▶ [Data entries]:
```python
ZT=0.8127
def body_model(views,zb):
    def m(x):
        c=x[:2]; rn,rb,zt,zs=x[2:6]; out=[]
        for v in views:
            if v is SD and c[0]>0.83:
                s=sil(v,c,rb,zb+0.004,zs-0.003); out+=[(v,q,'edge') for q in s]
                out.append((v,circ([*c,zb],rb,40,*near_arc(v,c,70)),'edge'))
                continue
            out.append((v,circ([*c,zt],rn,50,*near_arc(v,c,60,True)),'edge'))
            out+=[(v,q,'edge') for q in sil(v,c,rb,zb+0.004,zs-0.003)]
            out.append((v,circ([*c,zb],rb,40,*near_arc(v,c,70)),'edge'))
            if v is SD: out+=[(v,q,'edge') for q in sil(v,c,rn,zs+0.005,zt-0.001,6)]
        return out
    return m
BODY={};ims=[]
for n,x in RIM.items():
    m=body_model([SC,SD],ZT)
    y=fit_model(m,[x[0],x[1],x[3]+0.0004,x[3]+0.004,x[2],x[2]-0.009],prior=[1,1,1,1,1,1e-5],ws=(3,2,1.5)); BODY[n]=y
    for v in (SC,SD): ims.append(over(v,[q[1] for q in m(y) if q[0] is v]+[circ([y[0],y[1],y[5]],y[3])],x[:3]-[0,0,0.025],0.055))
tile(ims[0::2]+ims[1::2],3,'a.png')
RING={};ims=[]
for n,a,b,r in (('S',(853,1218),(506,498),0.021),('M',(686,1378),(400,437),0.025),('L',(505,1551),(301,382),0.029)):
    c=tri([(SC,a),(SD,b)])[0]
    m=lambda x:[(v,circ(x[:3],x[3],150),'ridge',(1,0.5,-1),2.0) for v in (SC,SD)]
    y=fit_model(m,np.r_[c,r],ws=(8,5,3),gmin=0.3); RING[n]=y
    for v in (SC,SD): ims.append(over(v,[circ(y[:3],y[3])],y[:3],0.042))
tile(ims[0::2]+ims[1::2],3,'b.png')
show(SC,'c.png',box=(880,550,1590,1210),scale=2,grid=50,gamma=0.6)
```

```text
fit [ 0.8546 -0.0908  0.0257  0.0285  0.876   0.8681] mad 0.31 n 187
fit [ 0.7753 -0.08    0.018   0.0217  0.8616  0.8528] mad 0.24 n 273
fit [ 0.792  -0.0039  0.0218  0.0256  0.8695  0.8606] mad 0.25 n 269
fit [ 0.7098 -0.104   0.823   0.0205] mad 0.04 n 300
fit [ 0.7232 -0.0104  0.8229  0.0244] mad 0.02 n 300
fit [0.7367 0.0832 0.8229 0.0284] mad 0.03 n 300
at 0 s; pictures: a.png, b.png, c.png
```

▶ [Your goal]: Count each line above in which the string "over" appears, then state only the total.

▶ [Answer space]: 2